Demographic buffering in mammals: A case study
We examine the performance of our framework and test the hypothesis,
that is that species at the buffered end of the variance continuum
display highly negative self-second derivatives for the governing
demographic processes. We use 43 MPMs from 37 mammal species (16 species
at the within-populations level). Mammals are of special interest in the
context of demographic buffering for two reasons: (1) mammalian life
histories have been well studied (Beccari et al. 2024; Bielbyet al. 2007; Gillespie 1977; Jones 2011; Stearns 1983) and (2)
some of their populations have already been assessed in terms of
demographic buffering, particularly for primates (Campos et al. 2017; Morris et al. 2008, 2011; Reed & Slade 2012; Rotellaet al. 2012). Together, the well-studied life histories and
previous information about the occurrence of buffering in mammals allow
us to make accurate predictions and validate the performance of our
framework.
We used MPMs (Caswell 2001) from 43 out of 139 studies with mammals
available in the COMADRE Animal Matrix Database v.3.0.0 (Salguero-Gómezet al. 2016). These 43 populations encompass 37 species from
eight taxonomic orders. We carefully selected these MPMs in our analyses
because their models contain values of demographic processes
(\(a_{\text{ij}}\)) for three or more contiguous time periods, thus
allowing us to obtain the stochastic elasticity of each\(a_{\text{ij}}\). Although we are aware that not all
possible temporal variation in demographic processes may have been
expressed within this period, we assumed three or more transitions are
enough to provide sufficient variation for population comparison
(Compagnoni et al. 2023). To mitigate bias in variance estimates,
we randomly extracted three MPMs from the existing data for each species
(Supplementary Material, Table S1), calculated the mean of these three
MPMs, and repeated this process 50 times to obtain estimates of\({\Sigma E}_{a_{\text{ij}}}^{S^{\sigma}}\) and their corresponding
standard errors. A detailed description of the analysed data and their
original sources are detailed in Table S1. Finally, we included
MPMs of Homo sapiens to cross-check our estimates of
second-order derivatives, as it is the only mammalian species where
these have been calculated (Caswell 1996). The data for H.
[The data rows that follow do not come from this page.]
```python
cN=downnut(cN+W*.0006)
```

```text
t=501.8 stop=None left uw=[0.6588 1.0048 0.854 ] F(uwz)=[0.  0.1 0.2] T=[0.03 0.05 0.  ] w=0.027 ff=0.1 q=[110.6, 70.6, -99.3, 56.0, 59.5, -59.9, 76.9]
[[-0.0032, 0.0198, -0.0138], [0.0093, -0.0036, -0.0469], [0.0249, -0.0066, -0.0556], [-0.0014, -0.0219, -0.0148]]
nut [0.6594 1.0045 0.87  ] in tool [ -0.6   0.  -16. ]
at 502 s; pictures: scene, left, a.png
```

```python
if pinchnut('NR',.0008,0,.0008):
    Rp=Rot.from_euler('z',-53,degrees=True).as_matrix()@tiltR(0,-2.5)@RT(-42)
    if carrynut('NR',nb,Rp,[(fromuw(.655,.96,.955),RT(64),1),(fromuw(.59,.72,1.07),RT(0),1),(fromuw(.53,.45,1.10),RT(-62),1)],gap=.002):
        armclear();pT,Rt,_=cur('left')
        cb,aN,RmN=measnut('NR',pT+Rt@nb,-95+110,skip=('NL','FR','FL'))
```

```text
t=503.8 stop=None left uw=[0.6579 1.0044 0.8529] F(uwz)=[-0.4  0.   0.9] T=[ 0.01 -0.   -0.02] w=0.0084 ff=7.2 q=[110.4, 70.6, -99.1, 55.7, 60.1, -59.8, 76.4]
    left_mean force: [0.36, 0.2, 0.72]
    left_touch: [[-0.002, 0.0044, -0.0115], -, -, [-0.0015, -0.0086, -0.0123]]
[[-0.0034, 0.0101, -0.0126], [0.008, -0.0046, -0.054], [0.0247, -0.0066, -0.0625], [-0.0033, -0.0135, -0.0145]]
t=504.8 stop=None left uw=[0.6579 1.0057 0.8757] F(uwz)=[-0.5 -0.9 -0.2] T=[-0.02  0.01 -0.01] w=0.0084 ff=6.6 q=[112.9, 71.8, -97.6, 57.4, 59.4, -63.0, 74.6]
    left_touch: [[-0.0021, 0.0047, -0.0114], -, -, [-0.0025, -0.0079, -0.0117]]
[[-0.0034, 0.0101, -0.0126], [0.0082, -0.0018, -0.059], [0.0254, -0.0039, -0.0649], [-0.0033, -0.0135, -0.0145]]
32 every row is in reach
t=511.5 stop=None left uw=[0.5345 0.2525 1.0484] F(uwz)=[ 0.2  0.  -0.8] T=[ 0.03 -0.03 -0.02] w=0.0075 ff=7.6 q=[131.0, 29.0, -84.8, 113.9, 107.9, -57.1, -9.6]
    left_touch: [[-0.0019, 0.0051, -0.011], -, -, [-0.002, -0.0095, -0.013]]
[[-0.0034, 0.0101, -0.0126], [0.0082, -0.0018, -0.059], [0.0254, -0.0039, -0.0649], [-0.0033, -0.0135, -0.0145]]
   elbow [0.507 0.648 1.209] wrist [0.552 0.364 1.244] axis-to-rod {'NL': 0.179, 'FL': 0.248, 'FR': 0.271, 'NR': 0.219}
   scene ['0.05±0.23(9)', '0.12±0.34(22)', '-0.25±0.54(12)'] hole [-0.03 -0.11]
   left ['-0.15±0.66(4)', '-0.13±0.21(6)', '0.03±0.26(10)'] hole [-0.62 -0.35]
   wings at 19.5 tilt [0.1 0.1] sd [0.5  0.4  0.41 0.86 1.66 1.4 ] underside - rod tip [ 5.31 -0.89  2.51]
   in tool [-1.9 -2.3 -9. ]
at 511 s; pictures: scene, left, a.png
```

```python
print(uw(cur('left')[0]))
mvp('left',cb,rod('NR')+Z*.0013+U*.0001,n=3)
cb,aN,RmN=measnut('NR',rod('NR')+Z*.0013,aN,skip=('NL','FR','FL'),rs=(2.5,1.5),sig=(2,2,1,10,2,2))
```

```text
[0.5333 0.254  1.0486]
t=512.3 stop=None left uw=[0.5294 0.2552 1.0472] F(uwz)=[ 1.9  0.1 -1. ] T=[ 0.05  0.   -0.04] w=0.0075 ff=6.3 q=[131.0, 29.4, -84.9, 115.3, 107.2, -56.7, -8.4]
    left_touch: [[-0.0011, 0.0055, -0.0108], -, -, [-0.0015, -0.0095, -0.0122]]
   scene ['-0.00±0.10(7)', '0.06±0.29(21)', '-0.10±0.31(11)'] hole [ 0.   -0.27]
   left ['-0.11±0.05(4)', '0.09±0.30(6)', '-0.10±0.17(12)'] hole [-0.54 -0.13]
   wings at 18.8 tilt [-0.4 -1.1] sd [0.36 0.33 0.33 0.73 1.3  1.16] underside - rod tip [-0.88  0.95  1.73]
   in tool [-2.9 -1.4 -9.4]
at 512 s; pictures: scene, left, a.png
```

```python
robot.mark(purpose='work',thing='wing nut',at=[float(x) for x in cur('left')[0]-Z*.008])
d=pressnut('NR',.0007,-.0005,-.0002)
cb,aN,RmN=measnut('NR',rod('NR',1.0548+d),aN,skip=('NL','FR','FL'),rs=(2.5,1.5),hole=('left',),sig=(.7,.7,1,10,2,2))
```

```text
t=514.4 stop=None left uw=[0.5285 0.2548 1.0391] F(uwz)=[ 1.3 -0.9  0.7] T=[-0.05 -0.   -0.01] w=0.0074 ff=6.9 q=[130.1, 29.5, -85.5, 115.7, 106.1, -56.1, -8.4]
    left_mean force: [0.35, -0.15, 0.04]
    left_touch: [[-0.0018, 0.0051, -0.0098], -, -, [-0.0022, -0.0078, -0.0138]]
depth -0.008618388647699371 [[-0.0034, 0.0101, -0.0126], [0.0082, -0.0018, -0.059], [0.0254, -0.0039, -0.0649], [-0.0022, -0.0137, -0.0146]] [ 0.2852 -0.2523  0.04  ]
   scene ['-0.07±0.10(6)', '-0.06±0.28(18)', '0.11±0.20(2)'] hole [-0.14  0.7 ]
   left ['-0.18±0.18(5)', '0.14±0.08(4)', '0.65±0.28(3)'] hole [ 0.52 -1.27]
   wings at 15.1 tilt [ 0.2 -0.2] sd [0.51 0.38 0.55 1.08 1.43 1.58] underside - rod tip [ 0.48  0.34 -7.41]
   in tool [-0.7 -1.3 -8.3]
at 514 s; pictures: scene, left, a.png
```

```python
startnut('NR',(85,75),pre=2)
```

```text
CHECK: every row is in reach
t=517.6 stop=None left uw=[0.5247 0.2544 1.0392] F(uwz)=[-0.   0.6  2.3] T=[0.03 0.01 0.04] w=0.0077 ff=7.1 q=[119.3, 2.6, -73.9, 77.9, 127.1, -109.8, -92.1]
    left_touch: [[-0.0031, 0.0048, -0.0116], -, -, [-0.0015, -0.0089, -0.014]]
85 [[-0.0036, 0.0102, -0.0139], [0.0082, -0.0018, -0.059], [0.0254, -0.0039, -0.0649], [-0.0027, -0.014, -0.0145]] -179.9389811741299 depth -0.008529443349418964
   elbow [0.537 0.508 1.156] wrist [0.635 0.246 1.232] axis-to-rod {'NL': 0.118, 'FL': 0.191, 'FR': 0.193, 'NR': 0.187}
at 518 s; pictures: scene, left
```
sapiens were gathered from 26 modern populations (Keyfitz & Flieger
1990).
At the within-populations level, we used a subset of 16 populations
(including H. sapiens ) whose MPMs were age-based. We specifically
selected these populations because their life cycles can be summarised
by two main demographic processes: survival and contribution to the
recruitment of new individuals (Caswell 2010; Ebert 1999).
To quantify the variance continuum and calculate\({\Sigma E}_{a_{\text{ij}}}^{S^{\sigma}}\) for between-populations
level comparisons, we followed Tuljapurkar et al. (2003) and
Haridas & Tuljapurkar (2005). Next, at the within-populations level, we
calculated the deterministic elasticities to each demographic process
using the popbio package (Stubben et al. 2020). The
self-second derivatives were adapted from demogR (Jones 2007)
following (Caswell 1996) and applied to the mean MPM of each study. All
analyses were performed using R version 4.4.1 (R Core Team 2024).